The critical clinical pearl is the 'rule of the pupil': compressive CN III palsies (aneurysm, uncal herniation, tumor) involve the pupil early, while ischemic CN III palsies (diabetes, hypertension) typically spare the pupil because the central motor fibers are vulnerable to microvascular ischemia but the peripheral parasympathetic fibers are not. A blown pupil with CN III palsy is a neurosurgical emergency — PCom aneurysms can rupture, causing subarachnoid hemorrhage.

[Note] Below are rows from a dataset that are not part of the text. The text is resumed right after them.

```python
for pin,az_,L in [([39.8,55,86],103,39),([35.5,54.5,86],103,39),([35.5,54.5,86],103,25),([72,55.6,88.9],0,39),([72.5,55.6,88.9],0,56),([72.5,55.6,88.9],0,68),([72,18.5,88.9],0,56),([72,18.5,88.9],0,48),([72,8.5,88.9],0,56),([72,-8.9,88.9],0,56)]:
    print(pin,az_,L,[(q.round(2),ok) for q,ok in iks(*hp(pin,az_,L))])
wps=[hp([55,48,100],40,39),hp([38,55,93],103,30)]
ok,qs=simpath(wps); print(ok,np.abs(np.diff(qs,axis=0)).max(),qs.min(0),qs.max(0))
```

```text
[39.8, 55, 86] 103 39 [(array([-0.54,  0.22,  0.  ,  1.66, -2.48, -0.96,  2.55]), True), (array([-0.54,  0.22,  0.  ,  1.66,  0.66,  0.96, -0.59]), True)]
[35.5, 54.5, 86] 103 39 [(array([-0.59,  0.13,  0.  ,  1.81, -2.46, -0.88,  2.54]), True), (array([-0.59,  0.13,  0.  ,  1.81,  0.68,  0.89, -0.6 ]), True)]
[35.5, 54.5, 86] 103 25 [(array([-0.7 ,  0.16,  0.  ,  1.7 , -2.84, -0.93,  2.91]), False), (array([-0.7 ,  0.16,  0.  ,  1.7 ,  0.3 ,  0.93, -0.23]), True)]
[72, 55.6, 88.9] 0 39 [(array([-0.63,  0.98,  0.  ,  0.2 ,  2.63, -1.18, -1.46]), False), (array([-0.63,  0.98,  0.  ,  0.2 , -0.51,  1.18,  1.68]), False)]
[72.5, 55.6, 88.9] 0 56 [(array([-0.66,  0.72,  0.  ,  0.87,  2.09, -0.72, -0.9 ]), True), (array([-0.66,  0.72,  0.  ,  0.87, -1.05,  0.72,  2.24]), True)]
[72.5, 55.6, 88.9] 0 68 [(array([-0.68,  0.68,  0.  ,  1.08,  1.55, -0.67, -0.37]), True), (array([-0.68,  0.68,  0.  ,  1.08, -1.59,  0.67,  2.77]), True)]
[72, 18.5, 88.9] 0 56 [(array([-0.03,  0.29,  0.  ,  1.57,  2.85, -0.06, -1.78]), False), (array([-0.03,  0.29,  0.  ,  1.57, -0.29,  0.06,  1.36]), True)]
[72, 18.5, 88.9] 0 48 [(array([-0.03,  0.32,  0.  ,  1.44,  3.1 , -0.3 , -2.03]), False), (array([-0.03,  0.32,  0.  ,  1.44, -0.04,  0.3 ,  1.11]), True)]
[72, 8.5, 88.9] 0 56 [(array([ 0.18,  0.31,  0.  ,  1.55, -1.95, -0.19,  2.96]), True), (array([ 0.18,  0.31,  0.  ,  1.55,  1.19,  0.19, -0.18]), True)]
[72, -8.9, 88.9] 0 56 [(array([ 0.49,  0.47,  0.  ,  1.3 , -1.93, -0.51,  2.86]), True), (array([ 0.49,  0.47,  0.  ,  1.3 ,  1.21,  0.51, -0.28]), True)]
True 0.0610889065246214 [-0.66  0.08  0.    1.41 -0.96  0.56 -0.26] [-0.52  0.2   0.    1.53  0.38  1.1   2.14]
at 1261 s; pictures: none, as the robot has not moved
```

Urgent CT angiography or MR angiography is indicated, followed by endovascular coiling or surgical clipping.
**Why each option:**
**A.** Correct. A PCom artery aneurysm compresses the adjacent oculomotor nerve, classically presenting with a painful 'down-and-out' eye plus a fixed, dilated pupil — the cardinal compressive CN III lesion.
**B.** MLF demyelination causes internuclear ophthalmoplegia (impaired adduction with contralateral abducting nystagmus), not a fixed dilated pupil or ptosis.
**C.** Pituitary adenomas extending laterally into the cavernous sinus typically affect multiple cranial nerves (III, IV, V1, V2, VI) and present with bitemporal hemianopia from chiasmal compression, not isolated pupil-involving CN III palsy.
**D.** Midbrain infarction causes a CN III palsy plus crossed motor or cerebellar findings (Weber or Benedikt syndrome); an isolated, pupil-involving CN III with headache is more typical of aneurysm.